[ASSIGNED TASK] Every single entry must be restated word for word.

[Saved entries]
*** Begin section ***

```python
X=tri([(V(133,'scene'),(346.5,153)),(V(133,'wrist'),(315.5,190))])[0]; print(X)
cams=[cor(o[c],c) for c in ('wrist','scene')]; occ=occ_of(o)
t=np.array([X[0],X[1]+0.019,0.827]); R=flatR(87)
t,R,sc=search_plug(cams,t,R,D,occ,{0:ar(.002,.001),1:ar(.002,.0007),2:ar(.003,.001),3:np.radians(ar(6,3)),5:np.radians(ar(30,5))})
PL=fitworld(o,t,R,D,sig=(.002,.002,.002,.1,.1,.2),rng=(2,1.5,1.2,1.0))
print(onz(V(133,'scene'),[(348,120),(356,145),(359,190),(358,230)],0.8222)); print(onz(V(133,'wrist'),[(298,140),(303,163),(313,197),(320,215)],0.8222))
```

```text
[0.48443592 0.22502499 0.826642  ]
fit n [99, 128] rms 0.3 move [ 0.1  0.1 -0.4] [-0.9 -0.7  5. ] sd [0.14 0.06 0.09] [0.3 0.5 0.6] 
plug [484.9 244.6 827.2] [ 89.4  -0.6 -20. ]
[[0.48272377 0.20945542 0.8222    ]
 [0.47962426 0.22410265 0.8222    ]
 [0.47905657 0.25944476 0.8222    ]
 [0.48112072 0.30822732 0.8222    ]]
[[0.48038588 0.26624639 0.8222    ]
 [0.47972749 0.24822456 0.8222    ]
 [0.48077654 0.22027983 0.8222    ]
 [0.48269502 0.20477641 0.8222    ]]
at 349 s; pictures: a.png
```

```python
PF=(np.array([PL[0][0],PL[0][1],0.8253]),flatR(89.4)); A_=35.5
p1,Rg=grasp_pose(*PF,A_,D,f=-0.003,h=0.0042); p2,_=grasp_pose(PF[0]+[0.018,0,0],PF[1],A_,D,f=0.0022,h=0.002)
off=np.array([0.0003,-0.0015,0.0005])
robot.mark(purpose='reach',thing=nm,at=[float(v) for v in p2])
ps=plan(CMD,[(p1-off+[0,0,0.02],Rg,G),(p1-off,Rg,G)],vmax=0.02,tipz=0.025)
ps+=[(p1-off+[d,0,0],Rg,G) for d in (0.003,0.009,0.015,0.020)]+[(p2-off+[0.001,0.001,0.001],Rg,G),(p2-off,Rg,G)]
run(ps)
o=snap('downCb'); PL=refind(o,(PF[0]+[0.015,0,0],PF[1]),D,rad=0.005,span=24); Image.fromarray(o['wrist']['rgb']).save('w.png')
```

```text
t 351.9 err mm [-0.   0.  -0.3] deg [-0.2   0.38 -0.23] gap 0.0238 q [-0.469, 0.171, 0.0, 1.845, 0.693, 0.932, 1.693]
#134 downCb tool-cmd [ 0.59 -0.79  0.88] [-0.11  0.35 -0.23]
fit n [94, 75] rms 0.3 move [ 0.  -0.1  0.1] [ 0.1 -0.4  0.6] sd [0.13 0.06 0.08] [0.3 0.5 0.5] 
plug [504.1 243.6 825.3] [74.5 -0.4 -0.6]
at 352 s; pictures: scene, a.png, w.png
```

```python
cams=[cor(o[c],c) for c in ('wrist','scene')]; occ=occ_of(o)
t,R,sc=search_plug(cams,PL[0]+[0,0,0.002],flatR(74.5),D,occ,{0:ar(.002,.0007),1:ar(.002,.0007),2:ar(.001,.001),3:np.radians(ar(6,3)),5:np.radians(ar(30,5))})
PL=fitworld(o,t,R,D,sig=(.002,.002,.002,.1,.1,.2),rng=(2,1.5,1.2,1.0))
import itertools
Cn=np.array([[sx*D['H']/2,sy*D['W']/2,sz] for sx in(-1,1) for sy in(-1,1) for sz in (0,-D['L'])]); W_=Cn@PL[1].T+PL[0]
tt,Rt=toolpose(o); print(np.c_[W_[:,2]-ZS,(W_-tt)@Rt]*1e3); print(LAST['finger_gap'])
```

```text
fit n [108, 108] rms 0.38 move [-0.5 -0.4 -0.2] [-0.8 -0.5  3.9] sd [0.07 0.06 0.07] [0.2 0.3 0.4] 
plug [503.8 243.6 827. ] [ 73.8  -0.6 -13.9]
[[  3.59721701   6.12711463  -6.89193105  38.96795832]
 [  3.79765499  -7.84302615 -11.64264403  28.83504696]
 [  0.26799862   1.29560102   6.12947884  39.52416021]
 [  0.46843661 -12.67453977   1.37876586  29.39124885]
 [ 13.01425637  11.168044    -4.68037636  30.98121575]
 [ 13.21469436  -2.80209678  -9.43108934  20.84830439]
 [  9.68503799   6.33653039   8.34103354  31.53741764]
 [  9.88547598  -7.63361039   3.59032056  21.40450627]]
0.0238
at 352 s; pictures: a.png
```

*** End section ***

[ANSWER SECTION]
```python
X=tri([(V(133,'scene'),(346.5,153)),(V(133,'wrist'),(315.5,190))])[0]; print(X)
cams=[cor(o[c],c) for c in ('wrist','scene')]; occ=occ_of(o)
t=np.array([X[0],X[1]+0.019,0.827]); R=flatR(87)
t,R,sc=search_plug(cams,t,R,D,occ,{0:ar(.002,.001),1:ar(.002,.0007),2:ar(.003,.001),3:np.radians(ar(6,3)),5:np.radians(ar(30,5))})
PL=fitworld(o,t,R,D,sig=(.002,.002,.002,.1,.1,.2),rng=(2,1.5,1.2,1.0))
print(onz(V(133,'scene'),[(348,120),(356,145),(359,190),(358,230)],0.8222)); print(onz(V(133,'wrist'),[(298,140),(303,163),(313,197),(320,215)],0.8222))
```

```text
[0.48443592 0.22502499 0.826642  ]
fit n [99, 128] rms 0.3 move [ 0.1  0.1 -0.4] [-0.9 -0.7  5. ] sd [0.14 0.06 0.09] [0.3 0.5 0.6] 
plug [484.9 244.6 827.2] [ 89.4  -0.6 -20. ]
[[0.48272377 0.20945542 0.8222    ]
 [0.47962426 0.22410265 0.8222    ]
 [0.47905657 0.25944476 0.8222    ]
 [0.48112072 0.30822732 0.8222    ]]
[[0.48038588 0.26624639 0.8222    ]
 [0.47972749 0.24822456 0.8222    ]
 [0.48077654 0.22027983 0.8222    ]
 [0.48269502 0.20477641 0.8222    ]]
at 349 s; pictures: a.png
```

```python
PF=(np.array([PL[0][0],PL[0][1],0.8253]),flatR(89.4)); A_=35.5
p1,Rg=grasp_pose(*PF,A_,D,f=-0.003,h=0.0042); p2,_=grasp_pose(PF[0]+[0.018,0,0],PF[1],A_,D,f=0.0022,h=0.002)
off=np.array([0.0003,-0.0015,0.0005])
robot.mark(purpose='reach',thing=nm,at=[float(v) for v in p2])
ps=plan(CMD,[(p1-off+[0,0,0.02],Rg,G),(p1-off,Rg,G)],vmax=0.02,tipz=0.025)
ps+=[(p1-off+[d,0,0],Rg,G) for d in (0.003,0.009,0.015,0.020)]+[(p2-off+[0.001,0.001,0.001],Rg,G),(p2-off,Rg,G)]
run(ps)
o=snap('downCb'); PL=refind(o,(PF[0]+[0.015,0,0],PF[1]),D,rad=0.005,span=24); Image.fromarray(o['wrist']['rgb']).save('w.png')
```

```text
t 351.9 err mm [-0.   0.  -0.3] deg [-0.2   0.38 -0.23] gap 0.0238 q [-0.469, 0.171, 0.0, 1.845, 0.693, 0.932, 1.693]
#134 downCb tool-cmd [ 0.59 -0.79  0.88] [-0.11  0.35 -0.23]
fit n [94, 75] rms 0.3 move [ 0.  -0.1  0.1] [ 0.1 -0.4  0.6] sd [0.13 0.06 0.08] [0.3 0.5 0.5] 
plug [504.1 243.6 825.3] [74.5 -0.4 -0.6]
at 352 s; pictures: scene, a.png, w.png
```

```python
cams=[cor(o[c],c) for c in ('wrist','scene')]; occ=occ_of(o)
t,R,sc=search_plug(cams,PL[0]+[0,0,0.002],flatR(74.5),D,occ,{0:ar(.002,.0007),1:ar(.002,.0007),2:ar(.001,.001),3:np.radians(ar(6,3)),5:np.radians(ar(30,5))})
PL=fitworld(o,t,R,D,sig=(.002,.002,.002,.1,.1,.2),rng=(2,1.5,1.2,1.0))
import itertools
Cn=np.array([[sx*D['H']/2,sy*D['W']/2,sz] for sx in(-1,1) for sy in(-1,1) for sz in (0,-D['L'])]); W_=Cn@PL[1].T+PL[0]
tt,Rt=toolpose(o); print(np.c_[W_[:,2]-ZS,(W_-tt)@Rt]*1e3); print(LAST['finger_gap'])
```

```text
fit n [108, 108] rms 0.38 move [-0.5 -0.4 -0.2] [-0.8 -0.5  3.9] sd [0.07 0.06 0.07] [0.2 0.3 0.4] 
plug [503.8 243.6 827. ] [ 73.8  -0.6 -13.9]
[[  3.59721701   6.12711463  -6.89193105  38.96795832]
 [  3.79765499  -7.84302615 -11.64264403  28.83504696]
 [  0.26799862   1.29560102   6.12947884  39.52416021]
 [  0.46843661 -12.67453977   1.37876586  29.39124885]
 [ 13.01425637  11.168044    -4.68037636  30.98121575]
 [ 13.21469436  -2.80209678  -9.43108934  20.84830439]
 [  9.68503799   6.33653039   8.34103354  31.53741764]
 [  9.88547598  -7.63361039   3.59032056  21.40450627]]
0.0238
at 352 s; pictures: a.png
```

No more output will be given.